Another notable narrator was Coretta Scott King, who read the text in May 1968 in a memorial concert for her slain husband. In the 1950s, Copland witnessed “a fiery young Venezuelan actress” narrate a performance in her home country. After the final lines “the audience of six thousand rose to its feet as one and began shouting so loudly that I couldn’t hear the end of the piece.” The military dictator Marcos Pérez Jiménez was deposed shortly thereafter, and Copland was “later told by an American foreign service officer that the Lincoln Portrait was credited with having inspired the first public demonstration against himÑthat in effect, it had started a revolution.”

The context in which the work is peformed also matters. During the spring of 1942 as Copland was composing Lincoln Portrait, Kostelanetz recalled that “our nation was in one of the darkest days in its history.”

Our Pacific Fleet had been all but destroyed. MacArthur, driven from Manila, was making a last-ditch stand on Corregidor. In Europe, our allies were beaten or facing defeat. France had fallen, Britain was reeling under a hail of fire bombs, and Russia was fighting at the gates of Moscow. Copland finished the rough sketch around Lincoln’s birthday, reworked and polished it that disastrous spring.

Kostelanetz continued, “by the time Copland finished it in April, the tide was starting to turn in the Pacific. . . . Americans were breathing a bit easier.” Just before the premiere on May 14 of that year, the United States scored a victory in the Battle of the Coral Sea, and Lincoln Portrait was met with loud applause. “Lincoln’s warnings fell on victory-deadened ears,” according to the conductor.

But the fortunes of war were to turn again. When Kostelanetz led another performance on July 15, it was clear to all Americans that the war would be long, hard, and costly. The narrator was Carl Sandburg; the First Lady and members of the Roosevelt administration were in attendance. Kostelanetz noted that “it had sunk in that in Europe we were in a war that saw no end. Hitler stood astride a continent and was reaching over Africa, perhaps the world. . . . America was grimly determined—but the road ahead was bloody and dark.”

“Even as I raised my baton,” he remembered, “President Roosevelt was in conferences with Admiral King and General Marshall to chart our course.” On this occasion, Copland’s music and Lincoln’s words “sounded with a terrible new clarity,” the conductor remarked. At the end of the performance there was silence.
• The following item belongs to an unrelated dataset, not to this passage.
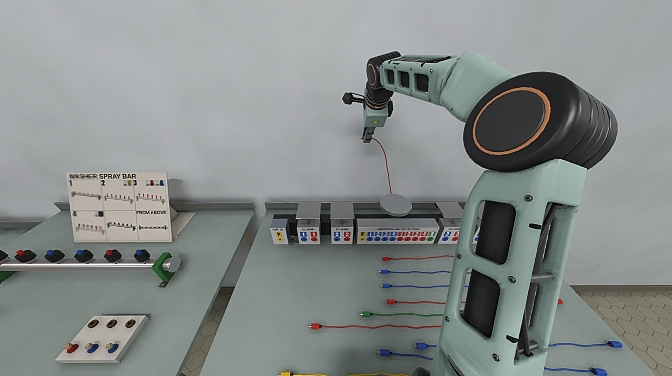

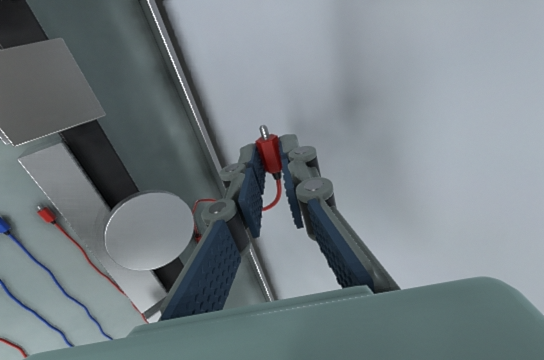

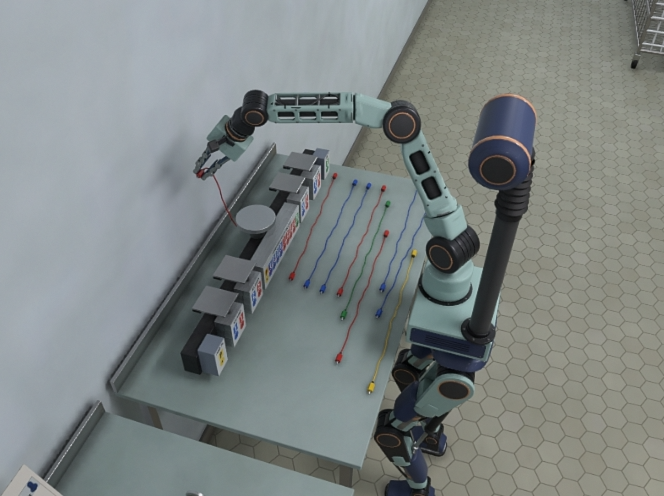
Only in the wake of victory does Lincoln Portrait seem to trumpet that victory. In the midst of World War II, at a time when the Allied position was especially weak, it represents something more like hope on the verge of a breakthrough. Copland’s music stands at odds with the historical moment of its enunciations, promising deliverance from its present circumstances and resounding defiantly from the depths of despair. This difference between hope and celebration, between solidarity and authoritarianism, is measured by the different responses of audiences during the war. Following Allied success, Lincoln Portrait was met with applause; it tipped toward an authoritarian grandeur that hallows victory in order to forget the hallowed dead.

But at a time of defeat and uncertainty, Lincoln Portrait meant something else entirely. After the Allied setbacks in 1942, it was met with charged silence. The final sforzando, C-major triad was a wordless voice of providence and hope issued from an outdoor stage, some five hundred yards away from the Lincoln Memorial.